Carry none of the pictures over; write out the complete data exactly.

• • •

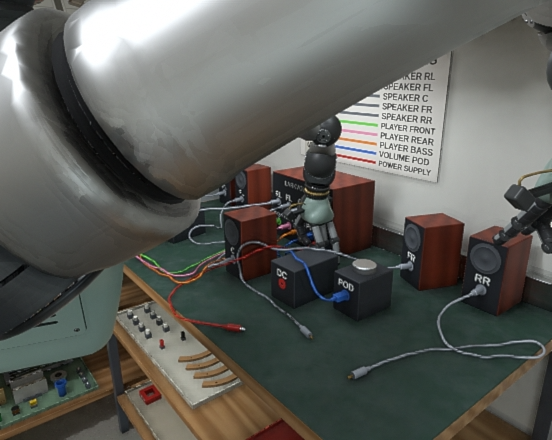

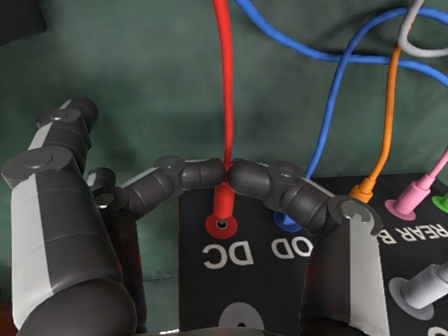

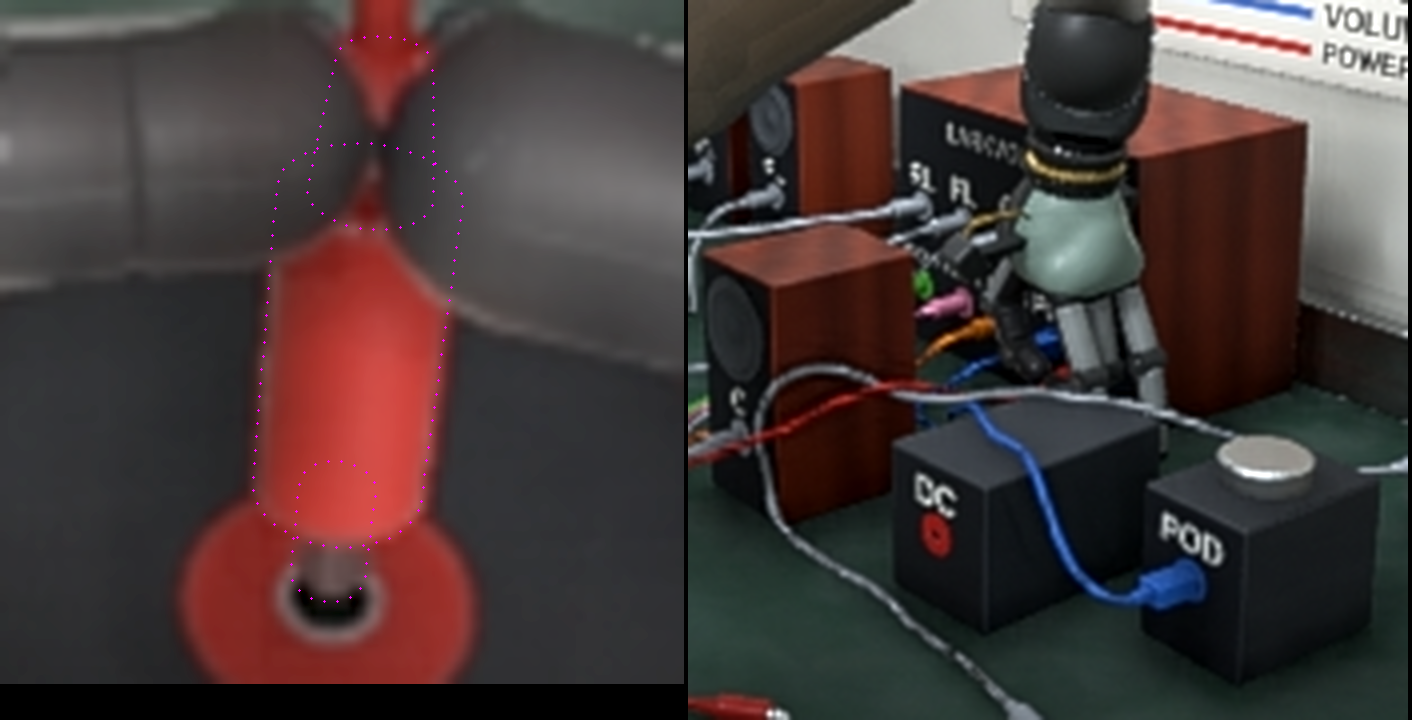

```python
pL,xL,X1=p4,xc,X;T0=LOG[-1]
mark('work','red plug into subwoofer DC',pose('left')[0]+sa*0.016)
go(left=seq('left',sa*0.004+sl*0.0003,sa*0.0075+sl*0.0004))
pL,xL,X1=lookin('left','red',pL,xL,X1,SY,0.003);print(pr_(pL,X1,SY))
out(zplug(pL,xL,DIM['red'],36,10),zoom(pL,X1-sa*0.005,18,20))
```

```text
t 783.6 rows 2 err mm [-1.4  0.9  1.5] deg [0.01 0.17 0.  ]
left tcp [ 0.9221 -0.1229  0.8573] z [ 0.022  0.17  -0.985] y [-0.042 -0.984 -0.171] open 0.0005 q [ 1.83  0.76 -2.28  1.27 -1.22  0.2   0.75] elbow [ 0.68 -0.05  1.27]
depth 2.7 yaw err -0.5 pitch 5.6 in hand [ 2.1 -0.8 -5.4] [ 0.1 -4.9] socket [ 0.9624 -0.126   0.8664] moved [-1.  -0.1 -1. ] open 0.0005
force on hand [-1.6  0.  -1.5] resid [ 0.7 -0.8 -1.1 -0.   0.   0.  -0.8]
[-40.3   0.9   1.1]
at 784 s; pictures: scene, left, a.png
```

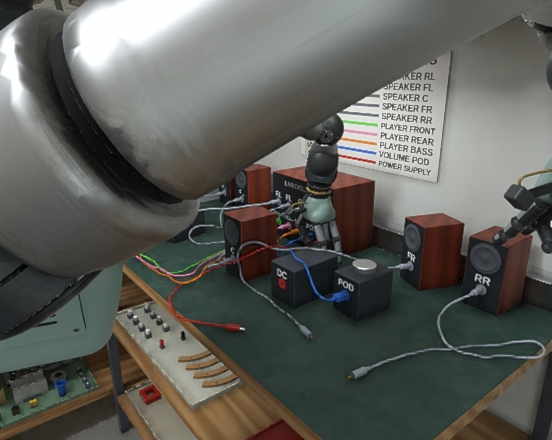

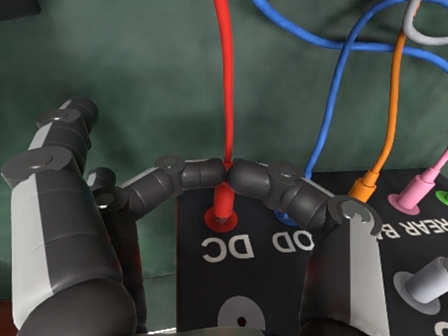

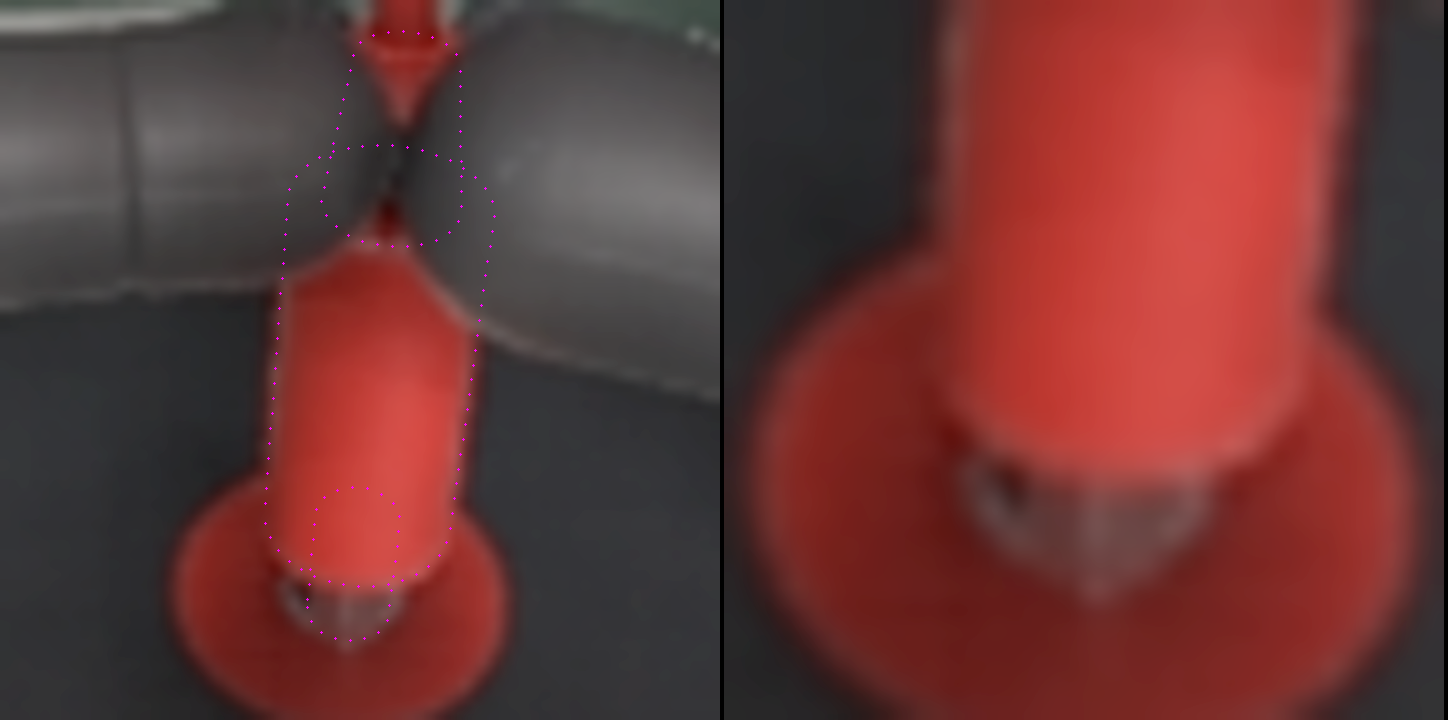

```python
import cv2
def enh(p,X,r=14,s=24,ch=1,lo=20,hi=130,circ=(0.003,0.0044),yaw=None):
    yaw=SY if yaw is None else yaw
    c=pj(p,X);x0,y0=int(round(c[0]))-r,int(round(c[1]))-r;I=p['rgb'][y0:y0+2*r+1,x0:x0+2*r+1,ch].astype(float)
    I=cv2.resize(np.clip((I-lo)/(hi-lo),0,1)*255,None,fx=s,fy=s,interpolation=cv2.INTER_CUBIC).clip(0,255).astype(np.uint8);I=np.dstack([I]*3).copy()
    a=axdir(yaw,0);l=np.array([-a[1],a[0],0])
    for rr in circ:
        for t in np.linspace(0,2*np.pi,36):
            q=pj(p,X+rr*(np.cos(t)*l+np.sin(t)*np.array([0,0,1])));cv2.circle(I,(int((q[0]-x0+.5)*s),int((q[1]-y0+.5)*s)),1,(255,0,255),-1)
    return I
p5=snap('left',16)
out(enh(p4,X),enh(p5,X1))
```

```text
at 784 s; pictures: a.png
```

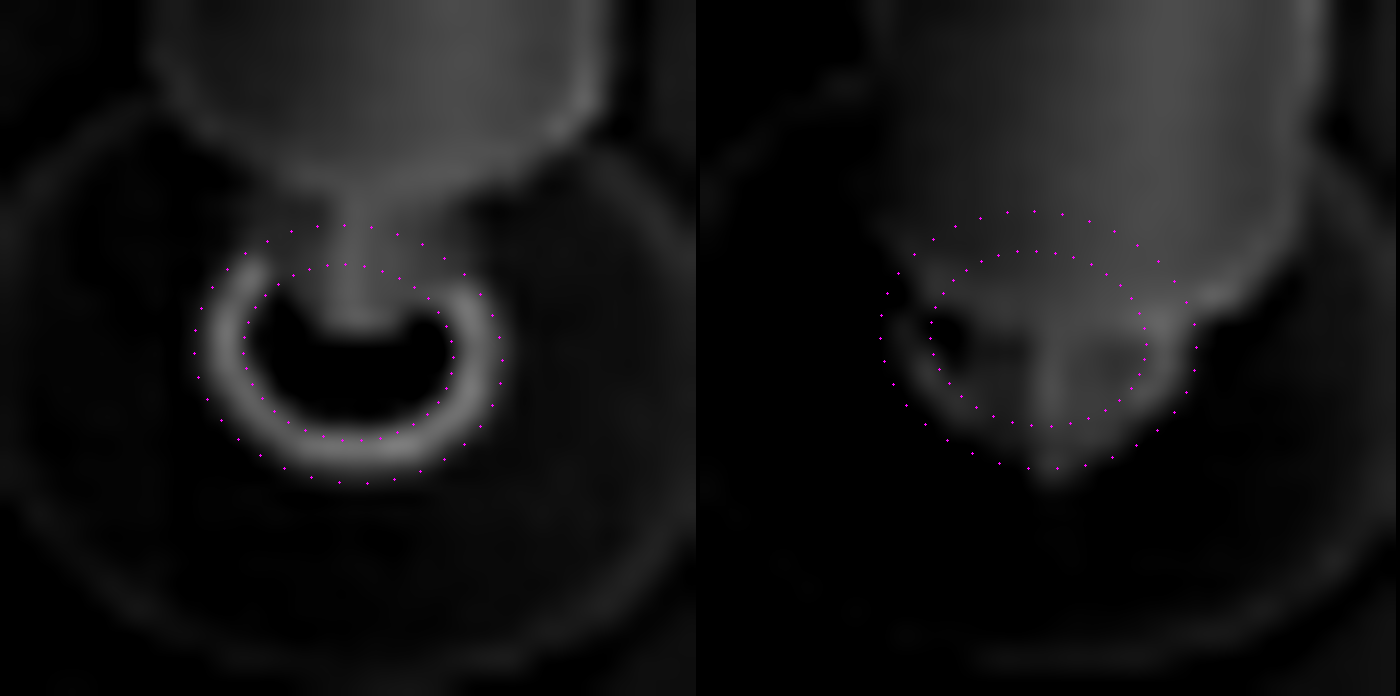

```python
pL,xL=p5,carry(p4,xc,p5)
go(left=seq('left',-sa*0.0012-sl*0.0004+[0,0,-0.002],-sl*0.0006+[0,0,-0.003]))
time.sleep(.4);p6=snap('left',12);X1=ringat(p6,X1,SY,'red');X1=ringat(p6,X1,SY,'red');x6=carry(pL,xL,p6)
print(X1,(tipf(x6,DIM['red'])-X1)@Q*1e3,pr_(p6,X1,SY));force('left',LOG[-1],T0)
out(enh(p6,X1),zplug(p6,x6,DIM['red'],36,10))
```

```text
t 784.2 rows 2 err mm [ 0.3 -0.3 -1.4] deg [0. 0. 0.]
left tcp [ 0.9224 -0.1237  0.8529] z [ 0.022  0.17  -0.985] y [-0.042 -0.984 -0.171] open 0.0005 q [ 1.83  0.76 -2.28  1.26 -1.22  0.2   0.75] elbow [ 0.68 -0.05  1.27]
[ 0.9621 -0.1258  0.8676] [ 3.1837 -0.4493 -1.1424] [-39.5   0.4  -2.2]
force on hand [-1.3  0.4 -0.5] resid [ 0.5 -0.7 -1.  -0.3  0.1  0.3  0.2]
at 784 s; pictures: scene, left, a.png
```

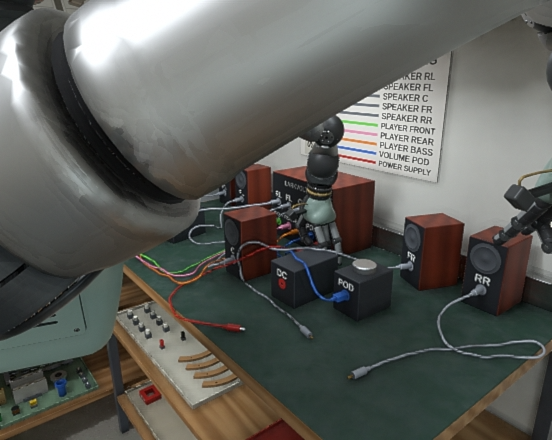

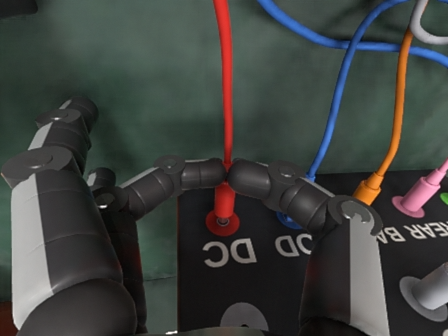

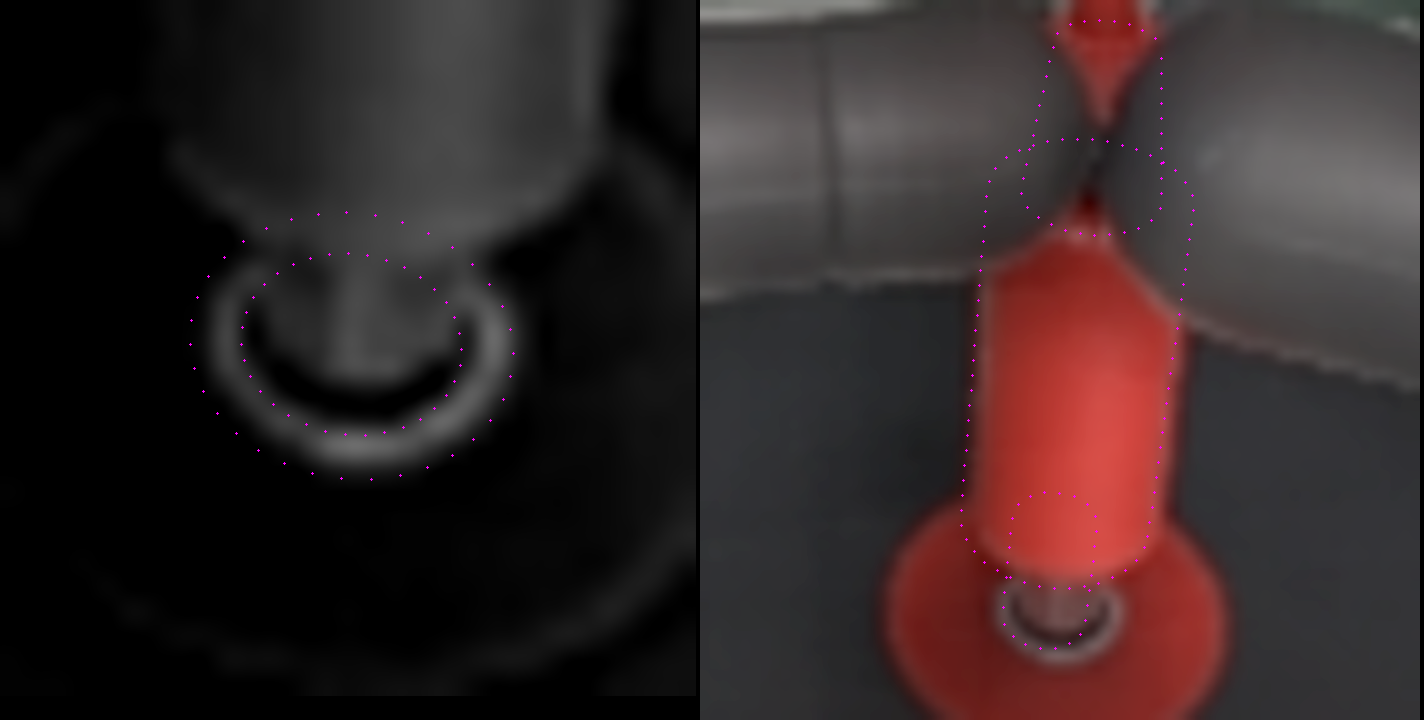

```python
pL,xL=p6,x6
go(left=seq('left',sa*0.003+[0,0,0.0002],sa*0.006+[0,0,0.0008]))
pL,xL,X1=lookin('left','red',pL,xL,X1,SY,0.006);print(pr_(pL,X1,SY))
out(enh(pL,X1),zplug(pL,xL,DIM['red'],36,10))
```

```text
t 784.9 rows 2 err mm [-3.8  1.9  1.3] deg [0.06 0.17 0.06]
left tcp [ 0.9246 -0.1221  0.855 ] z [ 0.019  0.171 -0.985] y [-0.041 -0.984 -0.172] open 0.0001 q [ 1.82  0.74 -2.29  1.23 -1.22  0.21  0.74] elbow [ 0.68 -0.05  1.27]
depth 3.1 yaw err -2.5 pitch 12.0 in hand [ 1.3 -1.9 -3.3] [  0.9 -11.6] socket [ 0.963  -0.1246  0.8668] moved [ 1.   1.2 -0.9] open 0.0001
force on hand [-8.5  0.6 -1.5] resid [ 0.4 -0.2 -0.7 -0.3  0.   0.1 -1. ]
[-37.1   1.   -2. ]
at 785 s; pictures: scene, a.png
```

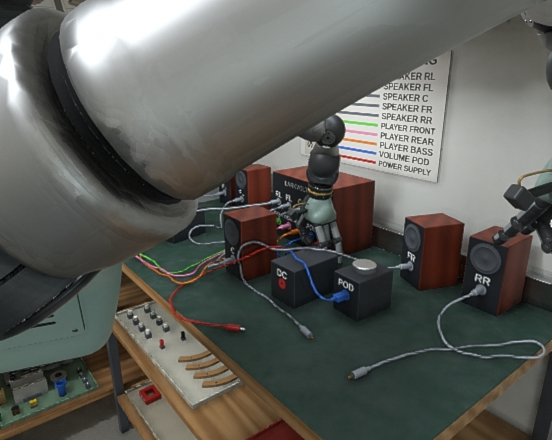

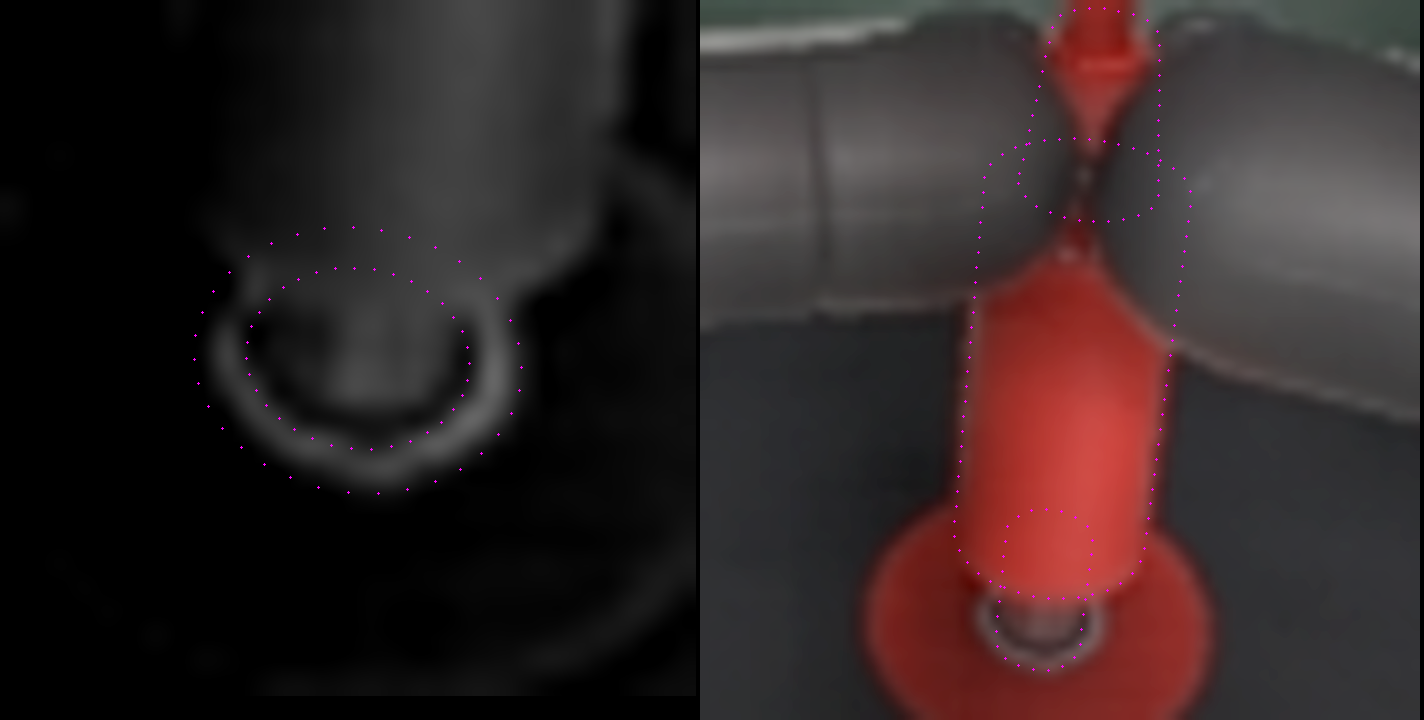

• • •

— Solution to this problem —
```python
pL,xL,X1=p4,xc,X;T0=LOG[-1]
mark('work','red plug into subwoofer DC',pose('left')[0]+sa*0.016)
go(left=seq('left',sa*0.004+sl*0.0003,sa*0.0075+sl*0.0004))
pL,xL,X1=lookin('left','red',pL,xL,X1,SY,0.003);print(pr_(pL,X1,SY))
out(zplug(pL,xL,DIM['red'],36,10),zoom(pL,X1-sa*0.005,18,20))
```

```text
t 783.6 rows 2 err mm [-1.4  0.9  1.5] deg [0.01 0.17 0.  ]
left tcp [ 0.9221 -0.1229  0.8573] z [ 0.022  0.17  -0.985] y [-0.042 -0.984 -0.171] open 0.0005 q [ 1.83  0.76 -2.28  1.27 -1.22  0.2   0.75] elbow [ 0.68 -0.05  1.27]
depth 2.7 yaw err -0.5 pitch 5.6 in hand [ 2.1 -0.8 -5.4] [ 0.1 -4.9] socket [ 0.9624 -0.126   0.8664] moved [-1.  -0.1 -1. ] open 0.0005
force on hand [-1.6  0.  -1.5] resid [ 0.7 -0.8 -1.1 -0.   0.   0.  -0.8]
[-40.3   0.9   1.1]
at 784 s; pictures: scene, left, a.png
```




```python
import cv2
def enh(p,X,r=14,s=24,ch=1,lo=20,hi=130,circ=(0.003,0.0044),yaw=None):
    yaw=SY if yaw is None else yaw
    c=pj(p,X);x0,y0=int(round(c[0]))-r,int(round(c[1]))-r;I=p['rgb'][y0:y0+2*r+1,x0:x0+2*r+1,ch].astype(float)
    I=cv2.resize(np.clip((I-lo)/(hi-lo),0,1)*255,None,fx=s,fy=s,interpolation=cv2.INTER_CUBIC).clip(0,255).astype(np.uint8);I=np.dstack([I]*3).copy()
    a=axdir(yaw,0);l=np.array([-a[1],a[0],0])
    for rr in circ:
        for t in np.linspace(0,2*np.pi,36):
            q=pj(p,X+rr*(np.cos(t)*l+np.sin(t)*np.array([0,0,1])));cv2.circle(I,(int((q[0]-x0+.5)*s),int((q[1]-y0+.5)*s)),1,(255,0,255),-1)
    return I
p5=snap('left',16)
out(enh(p4,X),enh(p5,X1))
```

```text
at 784 s; pictures: a.png
```


```python
pL,xL=p5,carry(p4,xc,p5)
go(left=seq('left',-sa*0.0012-sl*0.0004+[0,0,-0.002],-sl*0.0006+[0,0,-0.003]))
time.sleep(.4);p6=snap('left',12);X1=ringat(p6,X1,SY,'red');X1=ringat(p6,X1,SY,'red');x6=carry(pL,xL,p6)
print(X1,(tipf(x6,DIM['red'])-X1)@Q*1e3,pr_(p6,X1,SY));force('left',LOG[-1],T0)
out(enh(p6,X1),zplug(p6,x6,DIM['red'],36,10))
```

```text
t 784.2 rows 2 err mm [ 0.3 -0.3 -1.4] deg [0. 0. 0.]
left tcp [ 0.9224 -0.1237  0.8529] z [ 0.022  0.17  -0.985] y [-0.042 -0.984 -0.171] open 0.0005 q [ 1.83  0.76 -2.28  1.26 -1.22  0.2   0.75] elbow [ 0.68 -0.05  1.27]
[ 0.9621 -0.1258  0.8676] [ 3.1837 -0.4493 -1.1424] [-39.5   0.4  -2.2]
force on hand [-1.3  0.4 -0.5] resid [ 0.5 -0.7 -1.  -0.3  0.1  0.3  0.2]
at 784 s; pictures: scene, left, a.png
```




```python
pL,xL=p6,x6
go(left=seq('left',sa*0.003+[0,0,0.0002],sa*0.006+[0,0,0.0008]))
pL,xL,X1=lookin('left','red',pL,xL,X1,SY,0.006);print(pr_(pL,X1,SY))
out(enh(pL,X1),zplug(pL,xL,DIM['red'],36,10))
```

```text
t 784.9 rows 2 err mm [-3.8  1.9  1.3] deg [0.06 0.17 0.06]
left tcp [ 0.9246 -0.1221  0.855 ] z [ 0.019  0.171 -0.985] y [-0.041 -0.984 -0.172] open 0.0001 q [ 1.82  0.74 -2.29  1.23 -1.22  0.21  0.74] elbow [ 0.68 -0.05  1.27]
depth 3.1 yaw err -2.5 pitch 12.0 in hand [ 1.3 -1.9 -3.3] [  0.9 -11.6] socket [ 0.963  -0.1246  0.8668] moved [ 1.   1.2 -0.9] open 0.0001
force on hand [-8.5  0.6 -1.5] resid [ 0.4 -0.2 -0.7 -0.3  0.   0.1 -1. ]
[-37.1   1.   -2. ]
at 785 s; pictures: scene, a.png
```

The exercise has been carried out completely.